The coffee shop isn’t a moneymaker, Abu Mustafa admits with a smile, but it’s a good meeting place. Yet, with such a rich vein of business in smuggling people across the Turkey-Syria border, Abu Mustafa doesn’t need to rely on hookah and coffee sales to make a living.
“There are a lot of people from ISIS in this town,” Abu Mustafa said. “Everybody comes here to go there illegally, it’s good business. And of course someone will not announce they are ISIS, they will just come, do what they need to do and then leave. No people here are really against ISIS, there are many people here and in Turkey who support ISIS, who are with them and believe in what they are doing.”
“We can go now”
It costs $150 to hire his services – but that’s only on the way into ISIS-controlled Tel Abyad. If one wishes to leave and return back to Turkey, the price is doubled. Abu Mustafa says he crosses several times a week. The Turkish border guards are seemingly oblivious – or uncaring – about his illicit profession.
“And if you want to go and join ISIS,” Abu Mustafa said as he appeared to shift into business mode, “then we can go now.”
However, Abu Mustafa will not smuggle just anyone into the ISIS controlled town. Prospective clients – and subsequently, prospective ISIS recruits – must be vetted by him and an ISIS commander before they are given the green light to negotiate their way into civil war-torn Syria.
The smuggling business is secretive, but Abu Mustafa says he’s easy to track down in Akçakale – if someone is determined enough. Abu Mustafa stressed that both men and women come to Akçakale to join the Sunni militant organization on the other side.
“It is not just fighters who we smuggle in,” he said while briefly putting down the hookah, a rarity for the self-confessed chainsmoker. “Girls come to this town to join ISIS as well – to be with the fighters. Yesterday a Kurdish family came looking for four girls from their family that went to join ISIS, they found me and came and asked me about them, asked where they were.”
Europeans and Americans have also been smuggled in under his direction, Abu Mustafa told MintPress. But he says he only helps get people into ISIS-controlled Tel Abyad if he truly believes they will benefit the jihadists – whom he supports wholeheartedly.
“But I didn’t smuggle these Kurdish girls in,” Abu Mustafa continued. “I don’t know where they are, if they are in Tel Abyad or not. If they approached me to get in, I might have helped them in, I don’t know. I would have to speak to them, and see whether they would be able to help ISIS or not. For me, not everything is about making money.”

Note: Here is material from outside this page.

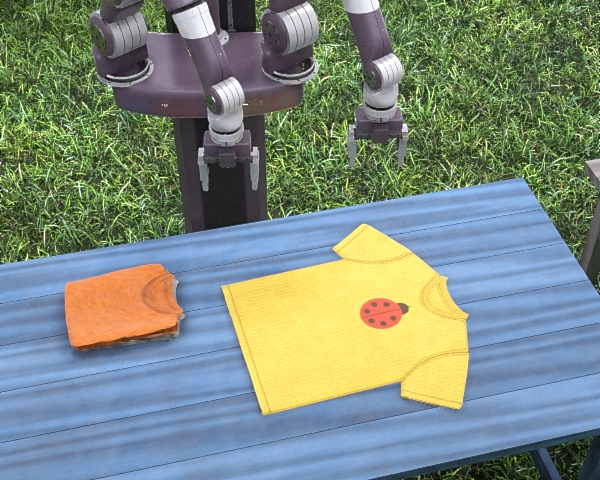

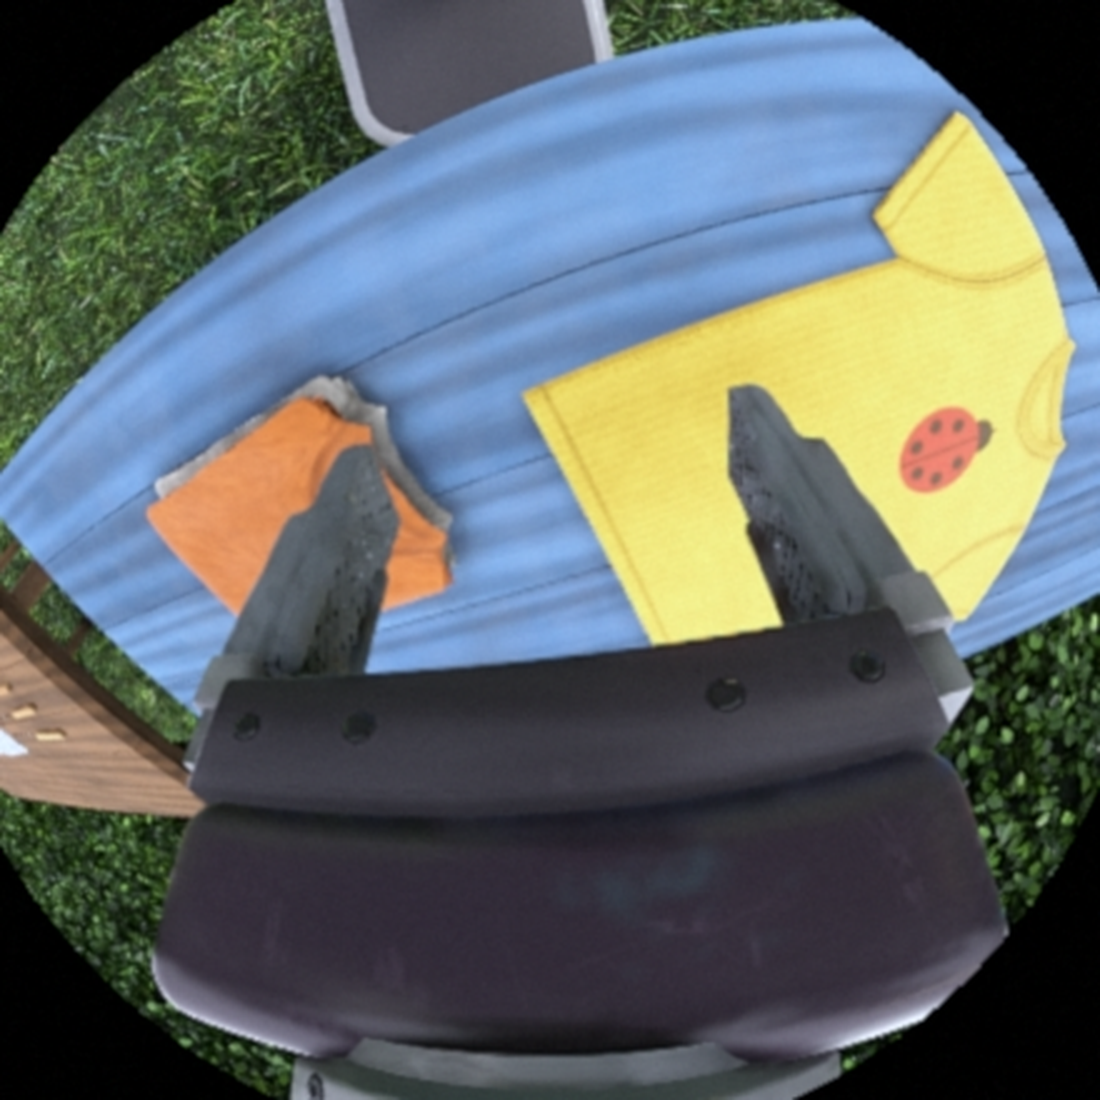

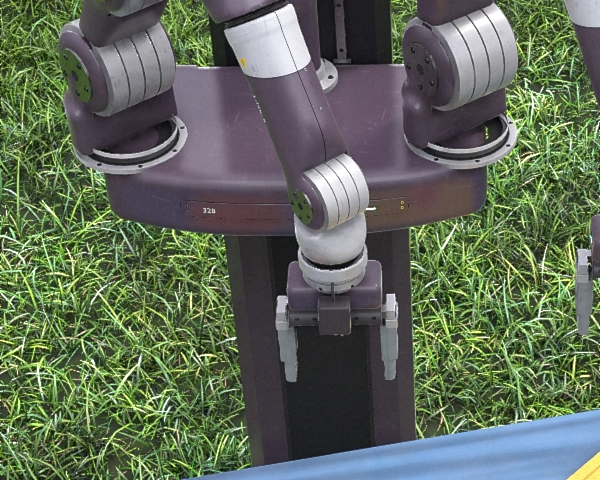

For the clients who are given the go-ahead – by Abu Mustafa and ISIS commanders in Tel Abyad – to make the crossing, the $150 fee gets them smuggled over the border, where they are then taken to an ISIS-controlled recruitment house. “If you were just left on the street on the other side you would be killed,” Abu Mustafa said as he took another puff on the hookah.
Abu Mustafa’s involvement ends when the clients arrive at the recruitment house. The smuggled individuals are handed to ISIS officials who then put the new recruits through a month-long training program to determine their loyalty to the militants. If ISIS officials trust a new recruit after that month, he is given a gun and allowed to fight, Abu Mustafa explained. If the recruit is not trusted, he will be killed on the spot.
Business is good and will continue to be for some time, Abu Mustafa says confidently while taking another long drag from the hookah at his side.
“Before the war, I smuggled cigarettes. Now I smuggle people,” Abu Mustafa said, shrugging casually. “As long as there is a border here, people will need things and I can help them.”